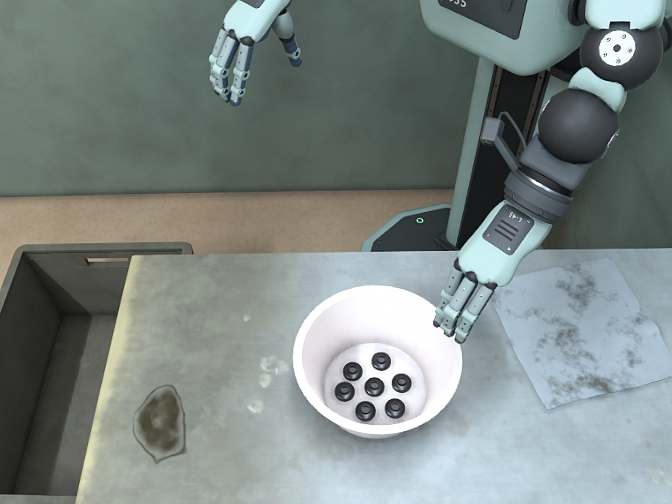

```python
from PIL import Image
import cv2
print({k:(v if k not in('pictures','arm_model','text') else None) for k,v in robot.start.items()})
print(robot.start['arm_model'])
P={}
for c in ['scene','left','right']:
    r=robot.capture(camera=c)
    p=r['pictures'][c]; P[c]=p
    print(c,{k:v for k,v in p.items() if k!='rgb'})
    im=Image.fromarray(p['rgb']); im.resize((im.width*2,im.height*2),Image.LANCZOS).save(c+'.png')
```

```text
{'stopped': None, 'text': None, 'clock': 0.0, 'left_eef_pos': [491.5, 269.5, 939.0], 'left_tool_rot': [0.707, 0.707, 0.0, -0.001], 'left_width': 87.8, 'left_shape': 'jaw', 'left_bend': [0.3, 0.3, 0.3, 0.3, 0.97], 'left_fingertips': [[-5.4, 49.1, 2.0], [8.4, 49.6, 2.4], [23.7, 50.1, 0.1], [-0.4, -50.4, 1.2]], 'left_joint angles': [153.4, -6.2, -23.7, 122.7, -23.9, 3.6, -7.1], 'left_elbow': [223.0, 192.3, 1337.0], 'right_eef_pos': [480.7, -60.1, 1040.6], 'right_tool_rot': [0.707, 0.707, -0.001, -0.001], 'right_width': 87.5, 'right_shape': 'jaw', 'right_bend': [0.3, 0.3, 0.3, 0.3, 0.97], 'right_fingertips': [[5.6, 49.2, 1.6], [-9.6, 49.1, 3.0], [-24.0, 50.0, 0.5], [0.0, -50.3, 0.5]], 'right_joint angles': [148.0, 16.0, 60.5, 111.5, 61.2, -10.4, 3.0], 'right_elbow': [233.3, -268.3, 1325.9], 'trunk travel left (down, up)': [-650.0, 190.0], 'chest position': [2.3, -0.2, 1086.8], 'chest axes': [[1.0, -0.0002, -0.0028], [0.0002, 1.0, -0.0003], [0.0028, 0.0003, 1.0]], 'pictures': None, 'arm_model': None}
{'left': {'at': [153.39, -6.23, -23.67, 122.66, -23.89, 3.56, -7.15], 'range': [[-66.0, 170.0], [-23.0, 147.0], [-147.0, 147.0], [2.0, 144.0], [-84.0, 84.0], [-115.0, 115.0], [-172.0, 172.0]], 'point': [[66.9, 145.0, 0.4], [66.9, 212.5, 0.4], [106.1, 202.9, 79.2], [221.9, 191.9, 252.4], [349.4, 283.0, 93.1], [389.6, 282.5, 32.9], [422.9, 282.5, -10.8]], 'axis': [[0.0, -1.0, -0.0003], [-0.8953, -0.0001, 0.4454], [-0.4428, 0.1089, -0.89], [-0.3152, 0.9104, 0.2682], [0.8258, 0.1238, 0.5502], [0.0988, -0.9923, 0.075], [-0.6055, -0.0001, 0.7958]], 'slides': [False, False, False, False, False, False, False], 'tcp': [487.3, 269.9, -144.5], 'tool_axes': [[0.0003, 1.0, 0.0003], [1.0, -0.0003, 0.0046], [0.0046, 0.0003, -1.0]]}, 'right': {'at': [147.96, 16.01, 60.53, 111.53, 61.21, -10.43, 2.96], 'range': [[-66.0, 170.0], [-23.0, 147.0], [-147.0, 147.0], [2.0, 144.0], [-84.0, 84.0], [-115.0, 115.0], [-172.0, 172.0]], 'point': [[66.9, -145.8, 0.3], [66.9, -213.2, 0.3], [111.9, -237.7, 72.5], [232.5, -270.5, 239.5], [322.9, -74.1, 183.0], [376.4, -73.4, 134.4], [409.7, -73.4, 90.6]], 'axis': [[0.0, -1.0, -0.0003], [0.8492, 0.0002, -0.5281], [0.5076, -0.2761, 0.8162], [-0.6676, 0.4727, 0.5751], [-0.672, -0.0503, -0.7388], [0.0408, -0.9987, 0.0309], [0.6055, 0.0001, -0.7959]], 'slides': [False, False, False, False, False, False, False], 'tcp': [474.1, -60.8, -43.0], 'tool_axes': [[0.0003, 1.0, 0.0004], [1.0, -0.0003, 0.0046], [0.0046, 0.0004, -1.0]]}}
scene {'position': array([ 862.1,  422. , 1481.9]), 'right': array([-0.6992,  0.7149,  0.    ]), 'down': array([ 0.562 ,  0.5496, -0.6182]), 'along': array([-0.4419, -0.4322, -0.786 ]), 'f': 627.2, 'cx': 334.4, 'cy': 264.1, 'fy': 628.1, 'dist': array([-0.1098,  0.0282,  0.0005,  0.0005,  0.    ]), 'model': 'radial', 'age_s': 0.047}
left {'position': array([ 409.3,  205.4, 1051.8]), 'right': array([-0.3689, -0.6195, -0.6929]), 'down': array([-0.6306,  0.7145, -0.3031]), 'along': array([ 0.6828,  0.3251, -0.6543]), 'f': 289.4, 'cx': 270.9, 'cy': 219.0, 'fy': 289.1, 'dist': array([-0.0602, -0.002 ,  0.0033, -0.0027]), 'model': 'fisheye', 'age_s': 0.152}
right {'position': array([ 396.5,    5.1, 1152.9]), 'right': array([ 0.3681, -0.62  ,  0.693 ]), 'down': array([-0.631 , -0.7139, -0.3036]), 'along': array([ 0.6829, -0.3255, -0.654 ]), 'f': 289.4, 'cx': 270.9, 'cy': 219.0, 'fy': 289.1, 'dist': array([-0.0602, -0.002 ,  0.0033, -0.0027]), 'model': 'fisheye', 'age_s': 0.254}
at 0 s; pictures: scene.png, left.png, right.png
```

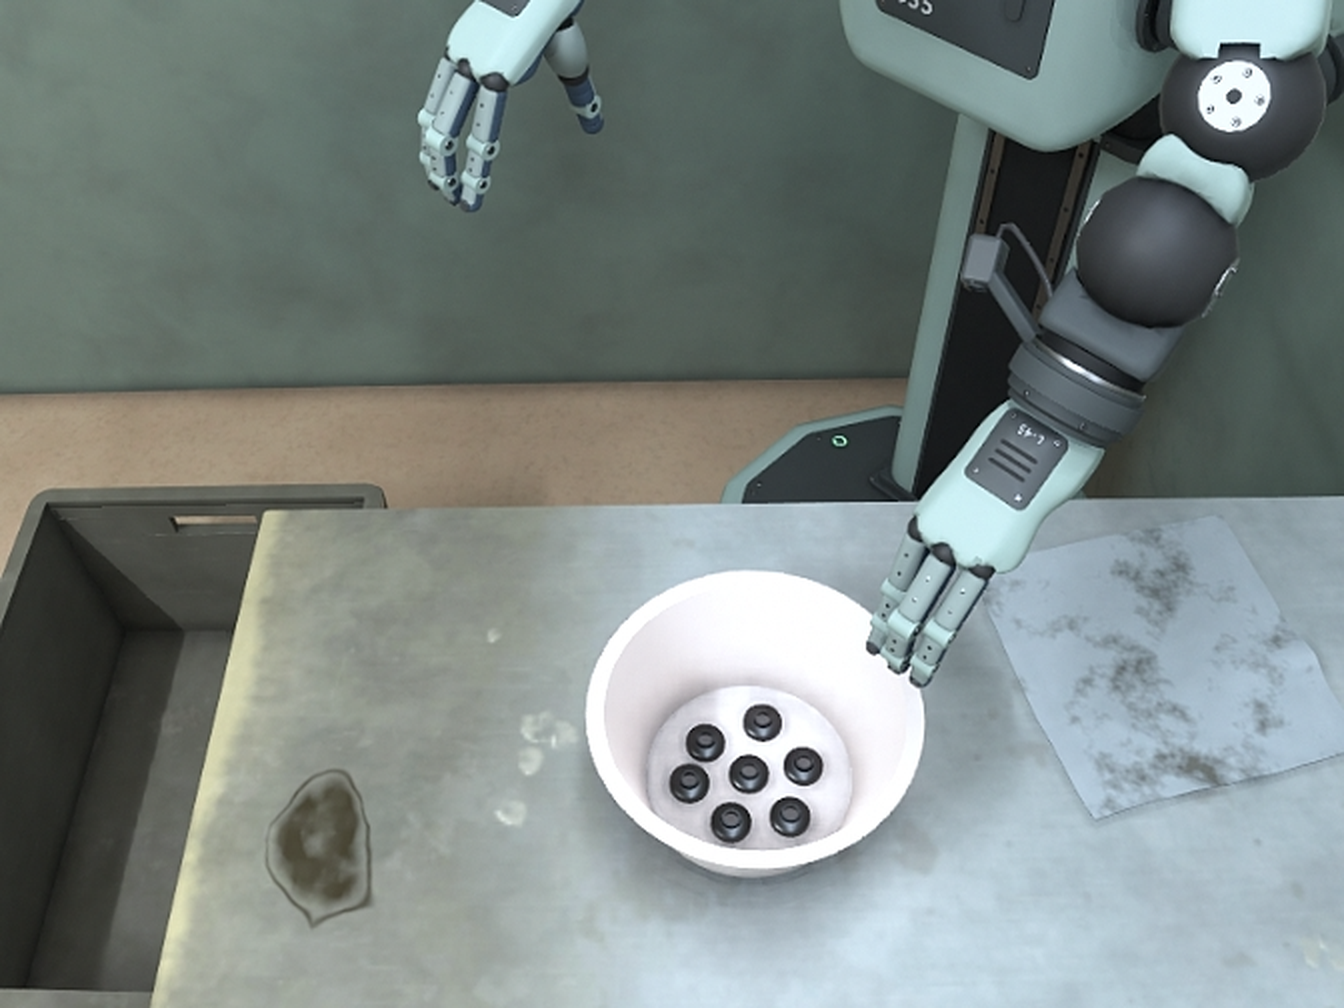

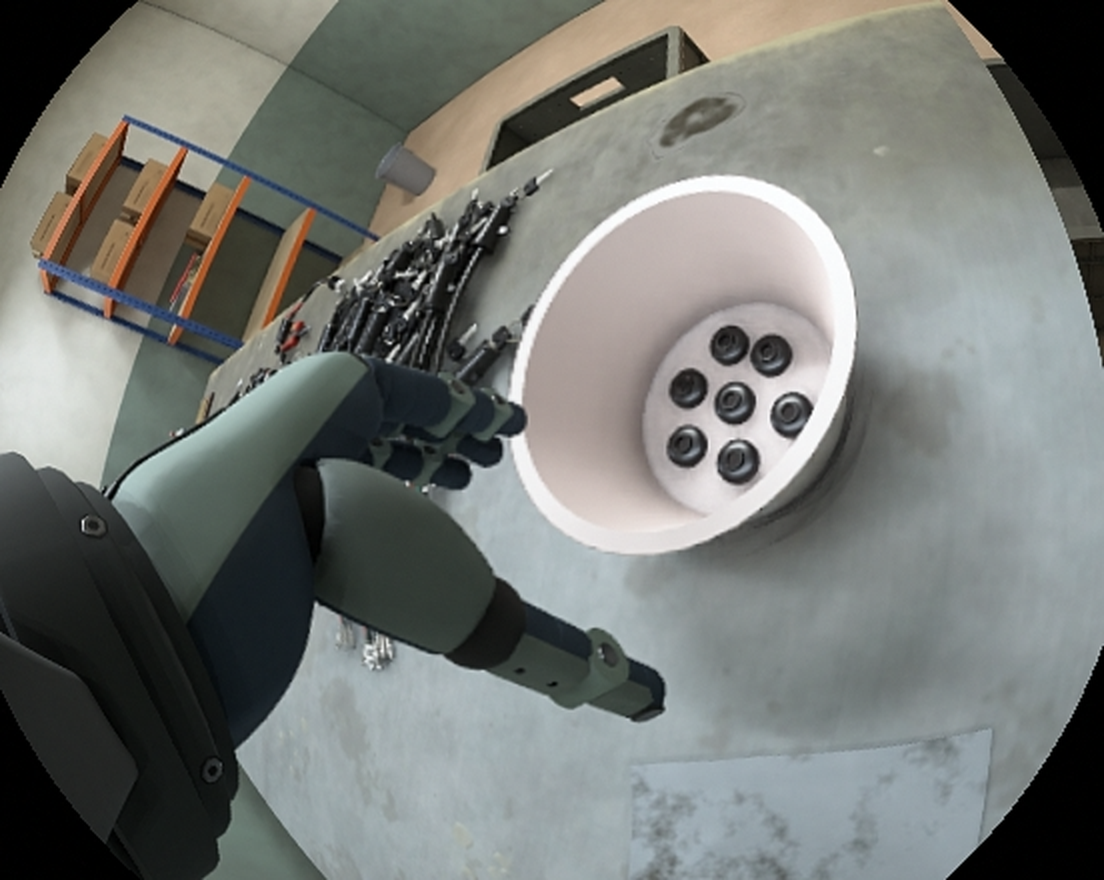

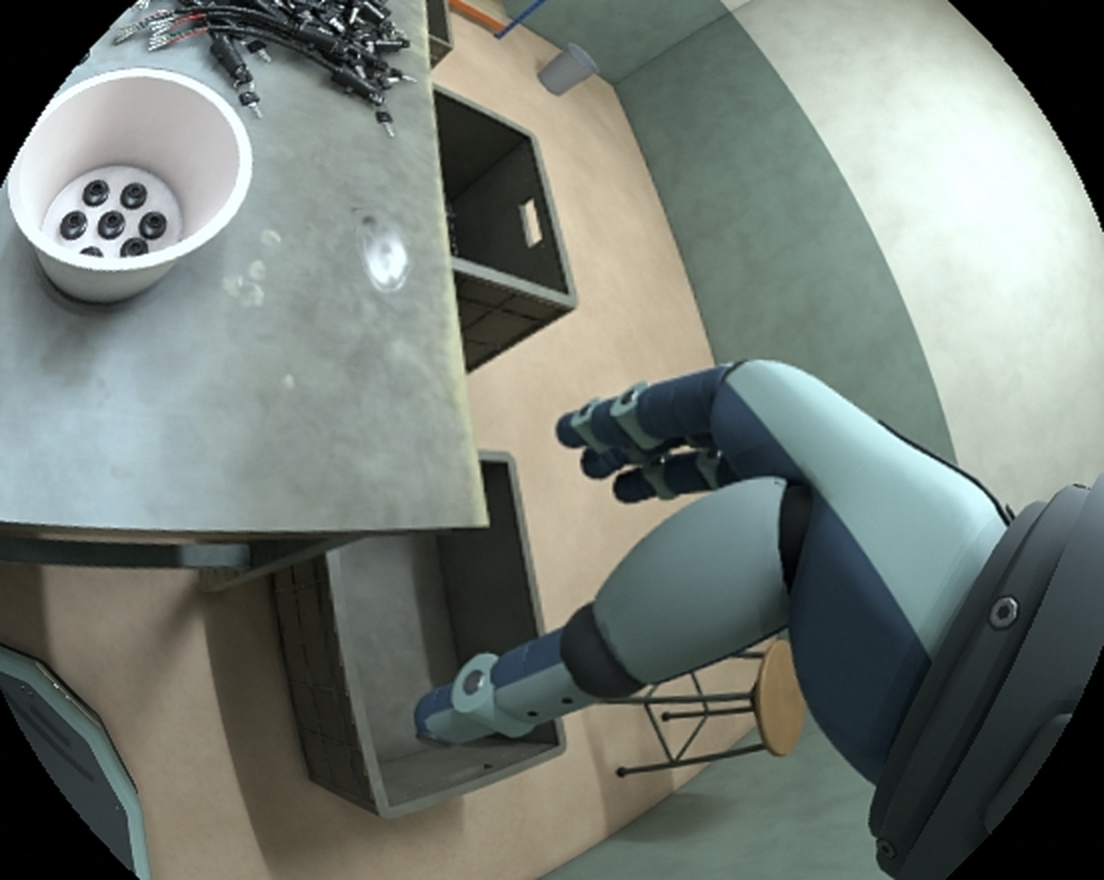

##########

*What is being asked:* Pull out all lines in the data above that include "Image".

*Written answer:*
from PIL import Image
    im=Image.fromarray(p['rgb']); im.resize((im.width*2,im.height*2),Image.LANCZOS).save(c+'.png')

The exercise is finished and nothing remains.